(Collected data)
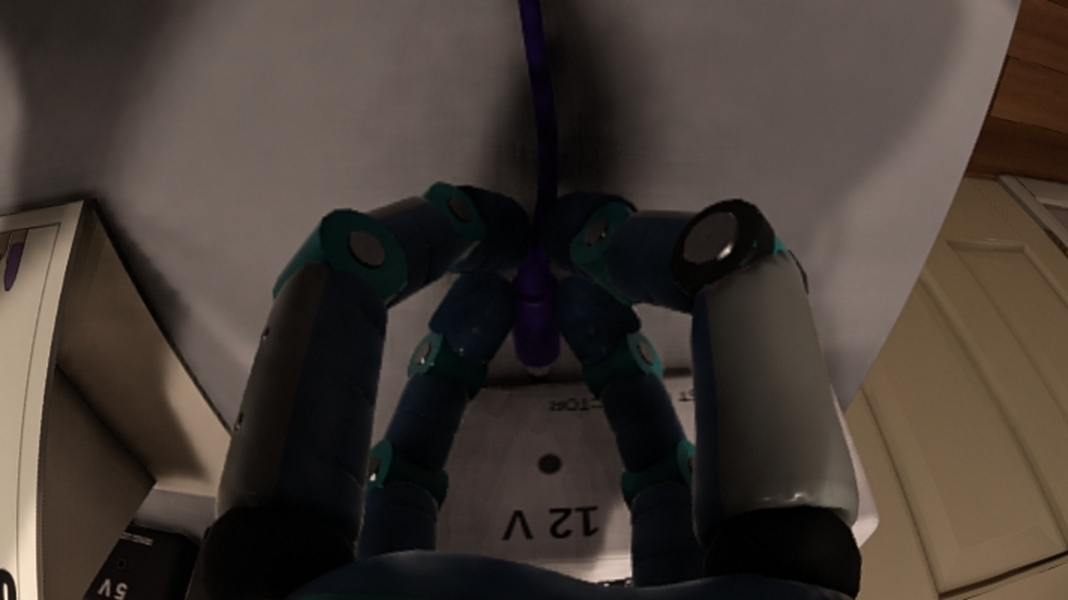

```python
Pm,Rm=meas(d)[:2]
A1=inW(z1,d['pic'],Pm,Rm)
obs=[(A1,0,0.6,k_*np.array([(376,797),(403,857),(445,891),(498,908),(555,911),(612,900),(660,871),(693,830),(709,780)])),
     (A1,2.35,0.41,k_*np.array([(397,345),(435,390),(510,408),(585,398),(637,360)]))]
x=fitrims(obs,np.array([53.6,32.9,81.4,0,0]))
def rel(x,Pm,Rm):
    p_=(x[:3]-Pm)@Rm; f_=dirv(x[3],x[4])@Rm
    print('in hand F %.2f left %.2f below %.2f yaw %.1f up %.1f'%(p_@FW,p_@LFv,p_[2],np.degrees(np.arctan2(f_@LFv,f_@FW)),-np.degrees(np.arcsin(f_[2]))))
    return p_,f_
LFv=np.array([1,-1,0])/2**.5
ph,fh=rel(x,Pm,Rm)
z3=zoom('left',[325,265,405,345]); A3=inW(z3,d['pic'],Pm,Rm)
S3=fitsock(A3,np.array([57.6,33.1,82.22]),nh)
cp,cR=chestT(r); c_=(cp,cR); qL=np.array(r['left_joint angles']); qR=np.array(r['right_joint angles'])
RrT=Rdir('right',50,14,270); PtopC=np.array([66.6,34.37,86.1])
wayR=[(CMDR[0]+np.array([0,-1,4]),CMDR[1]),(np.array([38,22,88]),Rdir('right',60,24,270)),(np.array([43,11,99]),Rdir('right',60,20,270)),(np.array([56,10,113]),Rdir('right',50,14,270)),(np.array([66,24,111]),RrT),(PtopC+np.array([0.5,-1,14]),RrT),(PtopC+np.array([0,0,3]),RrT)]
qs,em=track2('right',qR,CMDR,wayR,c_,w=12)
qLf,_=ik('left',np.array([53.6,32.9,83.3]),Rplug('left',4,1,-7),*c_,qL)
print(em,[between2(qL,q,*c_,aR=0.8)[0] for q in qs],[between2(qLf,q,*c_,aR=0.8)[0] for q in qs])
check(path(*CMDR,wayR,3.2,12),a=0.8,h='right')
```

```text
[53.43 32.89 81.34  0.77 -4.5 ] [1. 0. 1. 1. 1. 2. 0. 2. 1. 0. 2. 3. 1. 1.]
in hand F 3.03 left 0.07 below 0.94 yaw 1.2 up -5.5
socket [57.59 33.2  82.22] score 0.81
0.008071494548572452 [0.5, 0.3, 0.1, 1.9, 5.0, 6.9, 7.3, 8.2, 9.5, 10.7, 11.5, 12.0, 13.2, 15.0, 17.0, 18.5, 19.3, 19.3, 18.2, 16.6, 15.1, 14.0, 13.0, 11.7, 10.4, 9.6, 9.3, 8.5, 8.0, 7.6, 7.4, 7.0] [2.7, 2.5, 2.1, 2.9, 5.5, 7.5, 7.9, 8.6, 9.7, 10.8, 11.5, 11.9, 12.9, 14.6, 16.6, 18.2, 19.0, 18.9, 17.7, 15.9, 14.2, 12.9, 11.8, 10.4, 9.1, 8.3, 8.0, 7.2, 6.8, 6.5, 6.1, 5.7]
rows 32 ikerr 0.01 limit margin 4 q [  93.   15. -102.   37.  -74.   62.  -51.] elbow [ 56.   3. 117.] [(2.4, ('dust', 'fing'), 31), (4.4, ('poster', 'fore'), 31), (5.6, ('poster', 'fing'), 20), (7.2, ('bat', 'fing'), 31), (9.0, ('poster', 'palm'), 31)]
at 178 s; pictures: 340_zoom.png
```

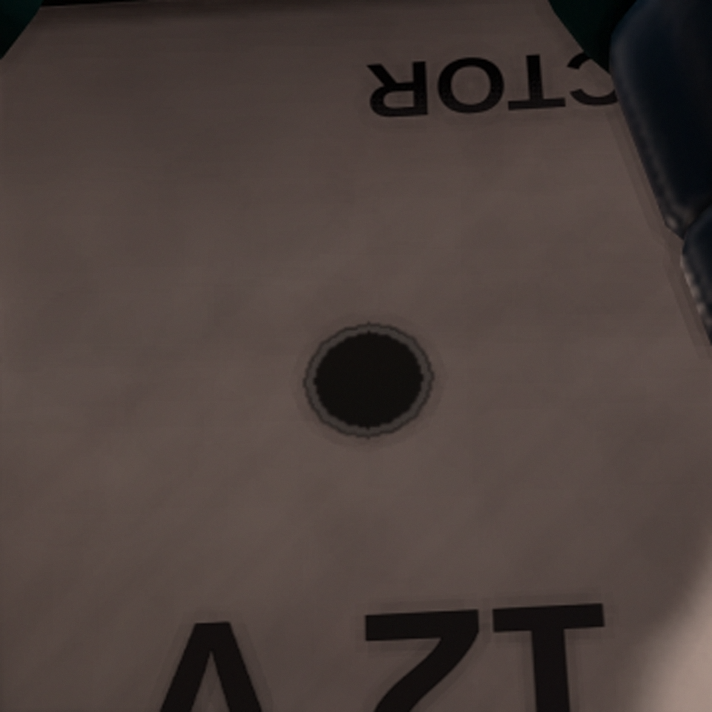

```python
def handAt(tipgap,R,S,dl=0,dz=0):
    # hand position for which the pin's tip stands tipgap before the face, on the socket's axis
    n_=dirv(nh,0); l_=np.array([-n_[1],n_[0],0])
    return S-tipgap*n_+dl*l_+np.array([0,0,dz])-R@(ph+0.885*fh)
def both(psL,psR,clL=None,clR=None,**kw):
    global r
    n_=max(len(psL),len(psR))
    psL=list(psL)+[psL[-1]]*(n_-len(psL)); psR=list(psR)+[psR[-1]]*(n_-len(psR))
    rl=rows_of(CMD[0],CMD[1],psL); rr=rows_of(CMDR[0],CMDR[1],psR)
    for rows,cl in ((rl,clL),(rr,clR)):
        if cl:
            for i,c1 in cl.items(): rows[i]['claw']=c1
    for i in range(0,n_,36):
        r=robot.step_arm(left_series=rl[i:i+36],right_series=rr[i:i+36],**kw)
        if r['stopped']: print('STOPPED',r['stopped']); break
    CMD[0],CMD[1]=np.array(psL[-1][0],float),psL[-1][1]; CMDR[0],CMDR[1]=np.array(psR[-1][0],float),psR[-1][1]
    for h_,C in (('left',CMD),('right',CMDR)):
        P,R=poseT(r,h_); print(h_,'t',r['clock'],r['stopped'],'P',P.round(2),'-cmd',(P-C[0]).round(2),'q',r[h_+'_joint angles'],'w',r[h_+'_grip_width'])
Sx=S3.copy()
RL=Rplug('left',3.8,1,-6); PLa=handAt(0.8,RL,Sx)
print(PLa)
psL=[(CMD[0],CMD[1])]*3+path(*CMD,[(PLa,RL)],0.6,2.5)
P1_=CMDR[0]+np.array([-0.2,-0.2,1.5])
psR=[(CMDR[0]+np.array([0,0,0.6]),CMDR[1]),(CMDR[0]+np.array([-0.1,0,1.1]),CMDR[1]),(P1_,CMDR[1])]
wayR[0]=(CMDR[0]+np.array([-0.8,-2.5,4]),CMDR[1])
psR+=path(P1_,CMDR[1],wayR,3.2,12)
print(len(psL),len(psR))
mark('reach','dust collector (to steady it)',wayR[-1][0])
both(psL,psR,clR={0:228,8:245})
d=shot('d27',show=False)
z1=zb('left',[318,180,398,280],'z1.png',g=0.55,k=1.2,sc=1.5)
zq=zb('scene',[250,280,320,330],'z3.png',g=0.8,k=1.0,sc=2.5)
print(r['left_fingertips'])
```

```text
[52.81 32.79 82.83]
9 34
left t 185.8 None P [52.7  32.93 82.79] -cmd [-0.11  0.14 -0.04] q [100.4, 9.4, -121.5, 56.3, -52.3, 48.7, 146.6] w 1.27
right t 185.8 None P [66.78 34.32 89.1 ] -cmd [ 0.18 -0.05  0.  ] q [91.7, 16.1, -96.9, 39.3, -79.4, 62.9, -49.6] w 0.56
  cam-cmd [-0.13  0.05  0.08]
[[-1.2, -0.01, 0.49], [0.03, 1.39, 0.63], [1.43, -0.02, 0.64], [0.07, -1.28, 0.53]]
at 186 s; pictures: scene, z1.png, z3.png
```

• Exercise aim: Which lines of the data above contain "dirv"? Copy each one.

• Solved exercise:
    p_=(x[:3]-Pm)@Rm; f_=dirv(x[3],x[4])@Rm
    n_=dirv(nh,0); l_=np.array([-n_[1],n_[0],0])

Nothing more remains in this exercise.